Если бы был Коншин голоден и трезв, послал бы эту девчонку ко всем чертям и ушел бы, но сейчас, когда погасил свет и услышал шелест стягиваемой Женькой одежды, выпитое ударило в голову — нечасто выдавался ему в скудной, почти монашеской жизни такой случай, и он стал тоже раздеваться…
…В шесть утра, невыспавшийся, с головной болью и противным ощущением от случившегося, он вывел по черной лестнице Женьку. Она выглядела значительно бодрее и даже улыбалась, что привело его в раздражение.
— Ну, дурочка, и зачем все это было? Знал бы я, что поперлась ты ко мне невинности лишаться, я б и на порог тебя не пустил, — и жалко ему ее было, и злился на нее.

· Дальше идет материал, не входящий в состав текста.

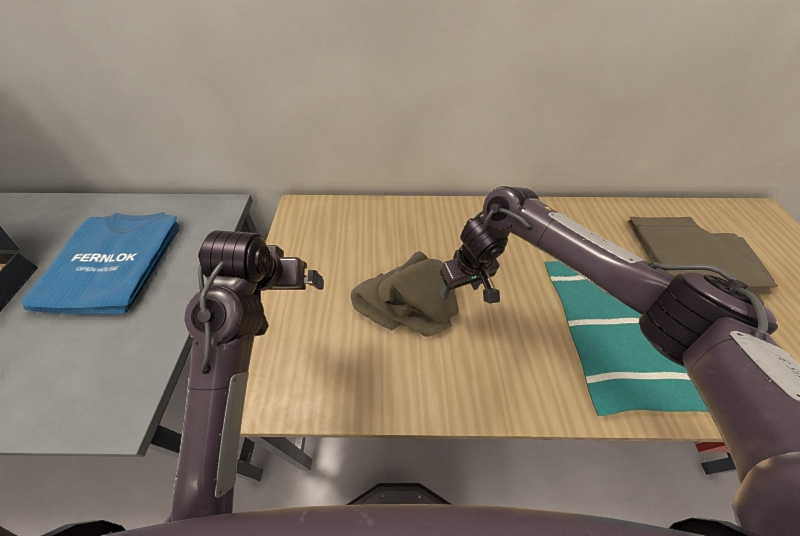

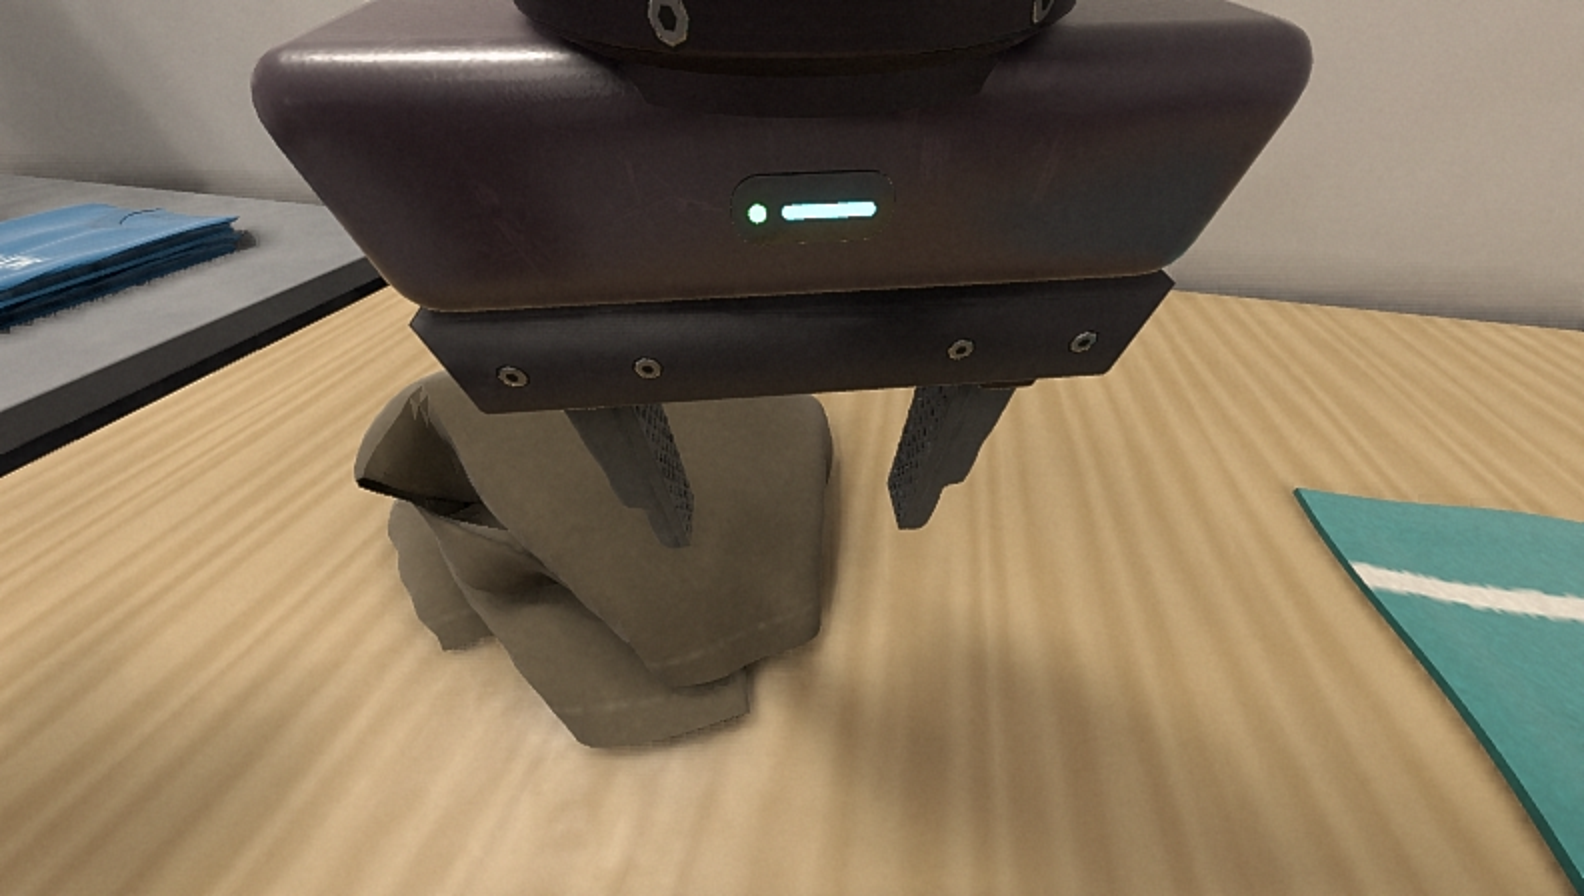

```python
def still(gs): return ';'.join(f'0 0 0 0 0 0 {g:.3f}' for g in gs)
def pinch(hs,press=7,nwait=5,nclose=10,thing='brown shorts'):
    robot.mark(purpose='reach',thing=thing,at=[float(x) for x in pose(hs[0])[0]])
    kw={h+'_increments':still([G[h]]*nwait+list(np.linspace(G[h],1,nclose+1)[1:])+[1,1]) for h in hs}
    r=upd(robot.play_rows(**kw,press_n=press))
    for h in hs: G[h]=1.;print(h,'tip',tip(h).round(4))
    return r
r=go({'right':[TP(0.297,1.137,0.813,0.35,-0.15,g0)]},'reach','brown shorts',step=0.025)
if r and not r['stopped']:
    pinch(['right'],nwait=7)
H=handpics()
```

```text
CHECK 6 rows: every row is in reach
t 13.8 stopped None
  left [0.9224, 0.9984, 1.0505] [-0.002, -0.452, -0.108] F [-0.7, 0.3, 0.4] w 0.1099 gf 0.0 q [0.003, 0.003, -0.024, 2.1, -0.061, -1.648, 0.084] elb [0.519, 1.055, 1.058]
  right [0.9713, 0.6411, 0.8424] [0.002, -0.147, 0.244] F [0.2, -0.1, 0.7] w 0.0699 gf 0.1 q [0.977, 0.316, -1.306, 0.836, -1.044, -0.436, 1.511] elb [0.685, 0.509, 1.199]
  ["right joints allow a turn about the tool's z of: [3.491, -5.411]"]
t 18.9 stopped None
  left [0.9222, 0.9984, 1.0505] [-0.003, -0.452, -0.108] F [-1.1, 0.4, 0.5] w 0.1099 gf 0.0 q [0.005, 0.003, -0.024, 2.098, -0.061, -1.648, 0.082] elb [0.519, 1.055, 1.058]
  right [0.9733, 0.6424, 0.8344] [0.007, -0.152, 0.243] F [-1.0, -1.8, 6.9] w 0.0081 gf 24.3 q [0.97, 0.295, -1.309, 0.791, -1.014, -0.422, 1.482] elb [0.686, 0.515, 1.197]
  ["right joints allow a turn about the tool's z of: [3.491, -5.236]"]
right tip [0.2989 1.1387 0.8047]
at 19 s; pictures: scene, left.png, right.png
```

— Зачем вы так? — лениво попрекнула она. — Ну чего теперь говорить?
Верно, говорить сейчас и глупо и бестактно, тем более что у Женьки был вполне довольный вид, будто совершила она все задуманное, — и когда он, выплескивая досаду, опять начал выговаривать ей, она махнула рукой и таким же ленивым, снисходительным тоном, улыбаясь своей дурацкой улыбкой, заявила:
— Еще вчера вечером сказала же — гуляю я…
— И в это «гулянье», значит, входило…
— Ага, — прервала она. — Я так решила, понравится кто, тогда… Ну а вы — ничего. Я к вам приходить буду, хорошо?
— Нет уж, дудки, — выпалил он. — Этого мне еще не хватало.
— Разве я не понравилась вам? — удивилась она.
— При чем здесь понравилась, не понравилась? Девчонка ты сопливая.
— Я не сопливая… Можно подумать, вам уж очень много лет.
— Много, милая. Двадцать семь уже.
— Подумаешь, — небрежно бросила она.